Zdrowie » Medycyna
Nie taka grypa straszna… jeśli się przed nią uchroni
Zobacz więcej zdjęć » |
Ponad połowa Polaków nie robi nic, aby przygotować swój organizm na sezon jesienno-zimowy. W takich przypadkach prawdopodobieństwo zachorowania szczególnie wzrasta. Jak zatem zadbać o swoje zdrowie? Odpowiednio wcześniej zacząć się hartować, a może jednak się zaszczepić?
Zamów artykuły sponsorowane na serwisie CentrumPR.pl w kilka minut, poprzez platformę Link Buildingu np.:
Nadejście jesieni bardzo często bywa utożsamiane z nadejściem problemów zdrowotnych – dlaczego zatem reagujemy na nie tak opieszale? Z badań TNS OBOP wynika, iż wielu Polaków twierdzi, że żadne z działań zapobiegawczych nie uchroni ich przed chorobą. Tymczasem zapobiegać jest zdecydowanie łatwiej niż leczyć.
Samodzielne budowanie odporności
Jednym z podstawowych zabiegów zwiększających odporność może być hartowanie, czyli przyzwyczajanie się do zimna.
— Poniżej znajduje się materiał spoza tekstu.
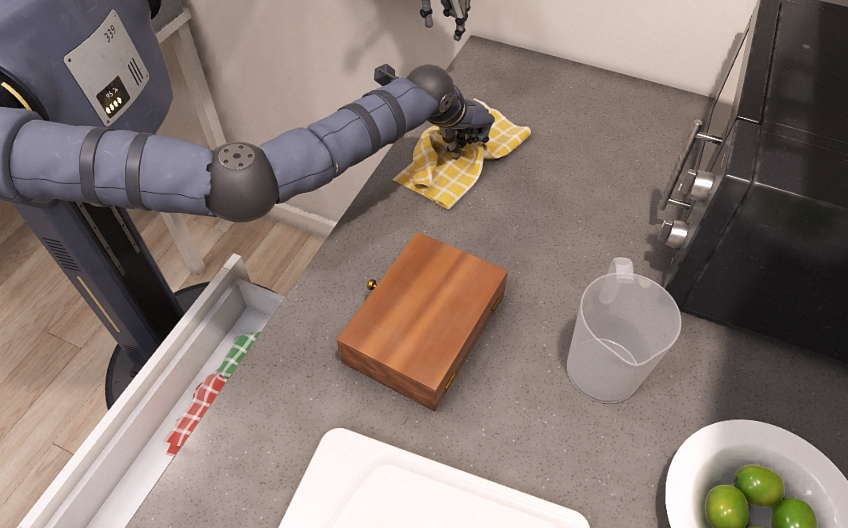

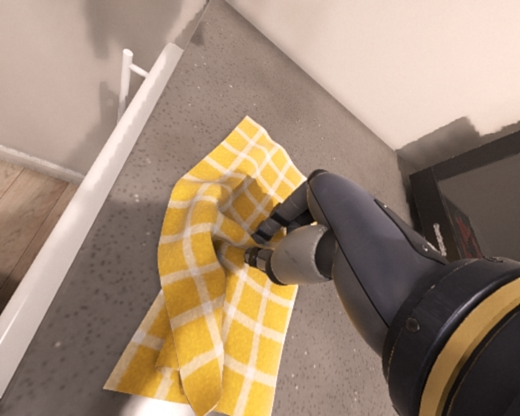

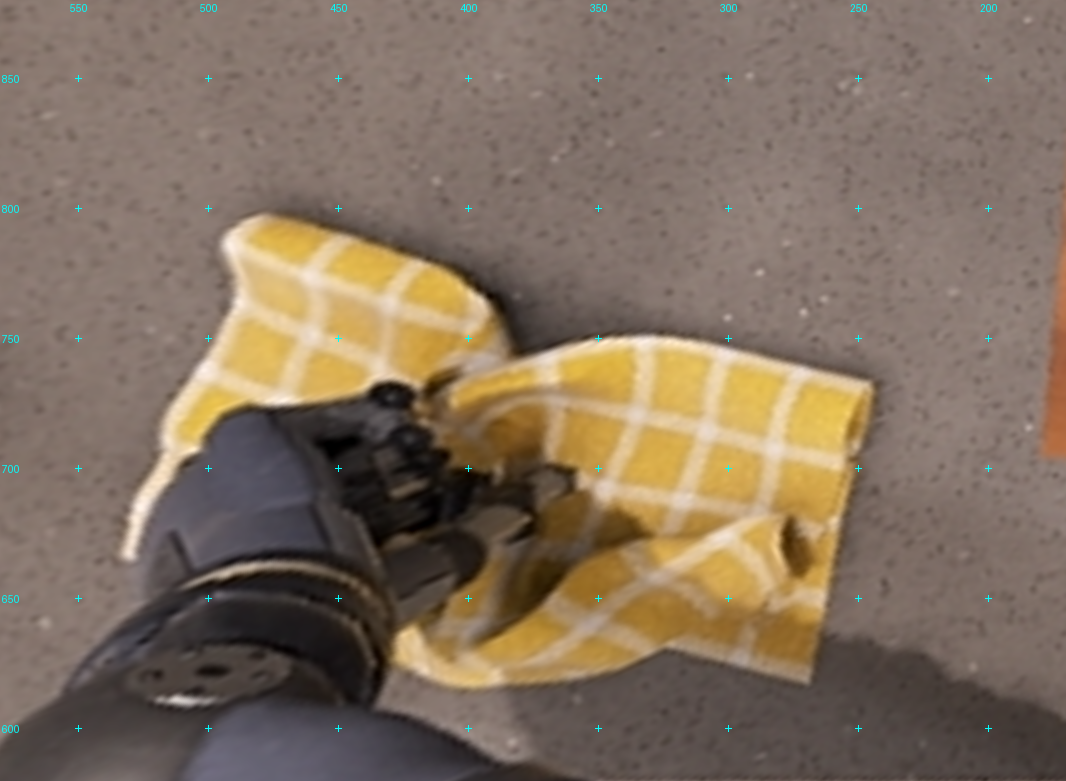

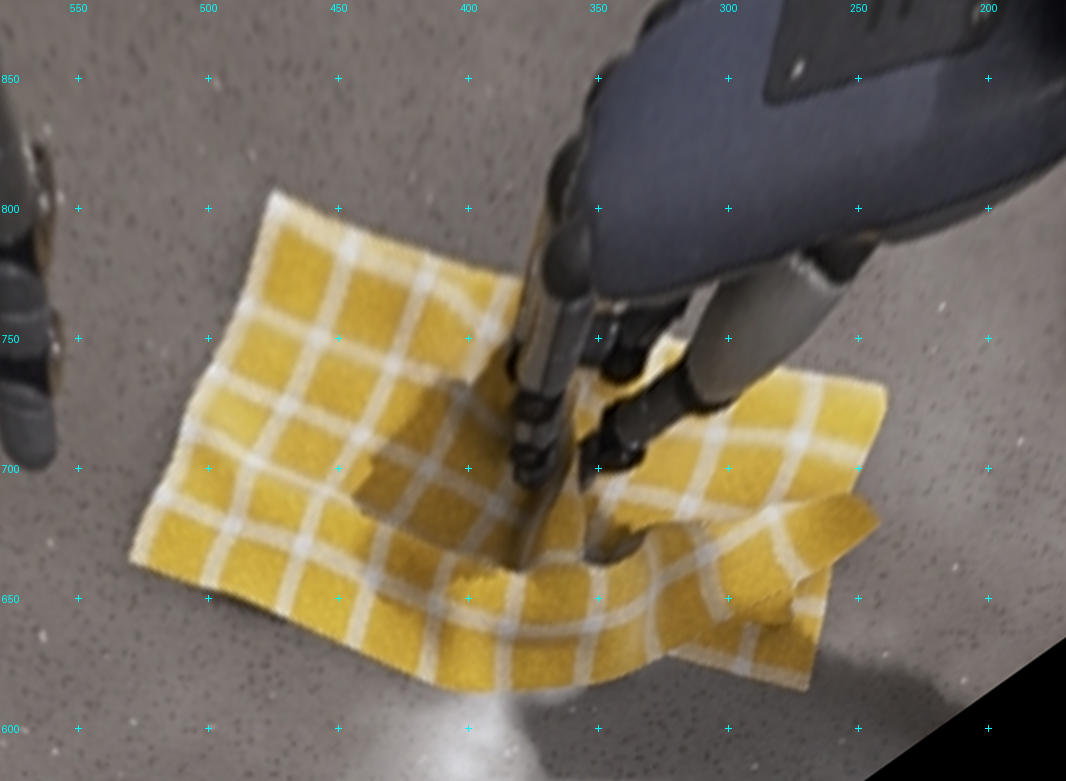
Można robić to w domu, obniżając temperaturę pod prysznicem, a także podejmując regularną aktywność fizyczną na świeżym powietrzu. Bez względu na wybór tylko systematyczność przyniesie pożądany efekt.
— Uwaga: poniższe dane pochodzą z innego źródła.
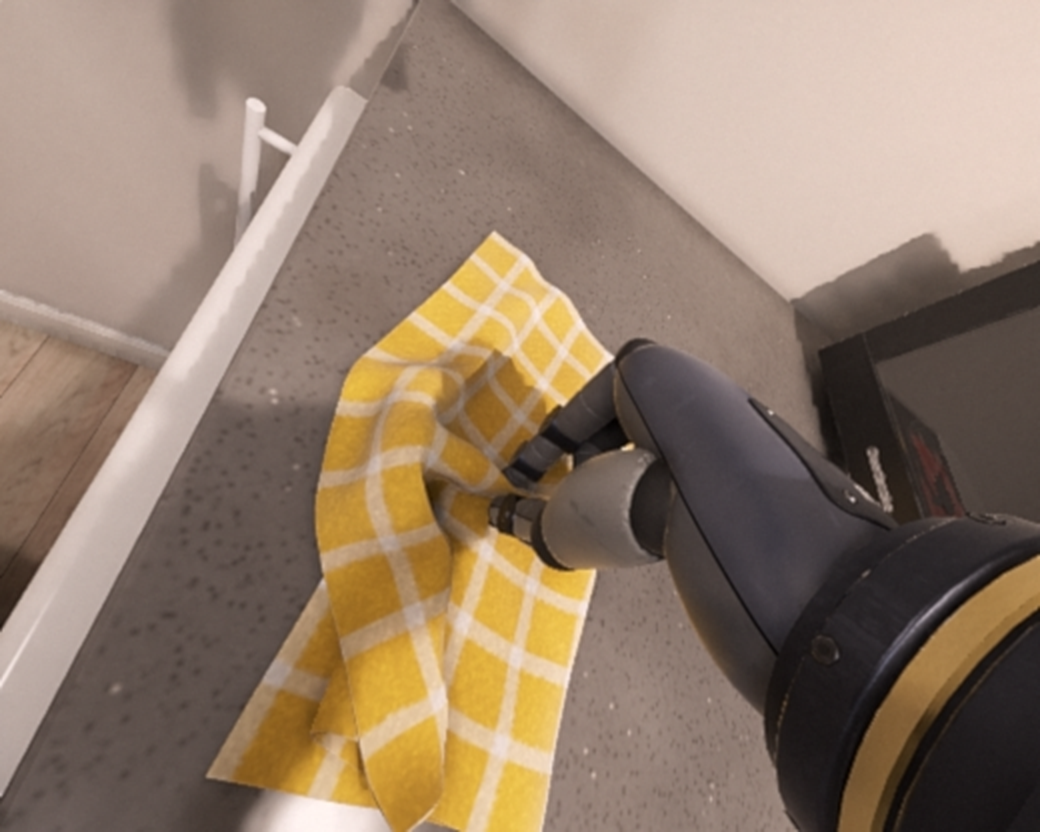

Niezwykle istotnym elementem pracy nad poprawą swojej kondycji zdrowotnej jest też odpoczynek, a ten najefektywniejszy jest podczas snu, bowiem wówczas odnawiają się nasze komórki. Zalecane jest również unikanie stresu lub jego szybkie redukowanie. Pomóc w tym może odpowiednia dieta, tym bardziej, że niskie temperatury również zwiększają nasze zapotrzebowanie na niektóre składniki, m.in. witaminy B i C, magnez, wapń czy cynk. W tym okresie powinniśmy sięgać po świeże warzywa i owoce bogate także w błonnik oraz kiszone warzywa, jak ogórki lub kapusta, które są naturalnymi probiotykami.
Szczepienia
Grypa atakuje zazwyczaj od października do kwietnia, a przenoszona jest drogą kropelkową – poprzez kichanie, kaszel, brudne ręce czy nawet rozmowę. Może atakować z niezwykle zróżnicowaną siłą, dlatego Światowa Organizacja Zdrowia od lat zaleca, aby stosować ochronne szczepienia, które zmniejszają ryzyko infekcji. Do ich produkcji wykorzystywany jest szczep wirusa prognozowany na dany rok. Ponieważ każdego roku ulega on mutacjom, największą ochronę zapewnia ciągłość stosowania tej metody profilaktycznej. Nie każdy ma świadomość, że w ten sposób unikamy nie tylko samego zachorowania, ale także zmniejszamy ryzyko powikłań pogrypowych, których przebieg i konsekwencje są o wiele groźniejsze od samej choroby. Idąc za edukacyjną infografiką przygotowaną przez Prywatną Lecznicę Certus z Poznania (link) zapalenie mięśnia sercowego, niewydolność nerek, a także zapalenie opon mózgowo-rdzeniowych to tylko niektóre z możliwych komplikacji.
Dla kogo szczepionka
Szczepić może się każdy już od 6 miesiąca życia. Istnieje jednak grupa podwyższonego ryzyka, która szczególnie powinna sięgać po to rozwiązanie. Mowa tu o osobach powyżej 65 roku życia, o tych, którzy przewlekle chorują na astmę, cukrzycę, choroby nerek, są po przeszczepach bądź mają osłabiony układ immunologiczny lub są w trakcie chemioterapii. Ostrożność w ich przypadku ma szczególnie wielką wagę, bo zastosowanie takiego środka profilaktycznego zmniejsza ryzyko infekcji o 40-80%.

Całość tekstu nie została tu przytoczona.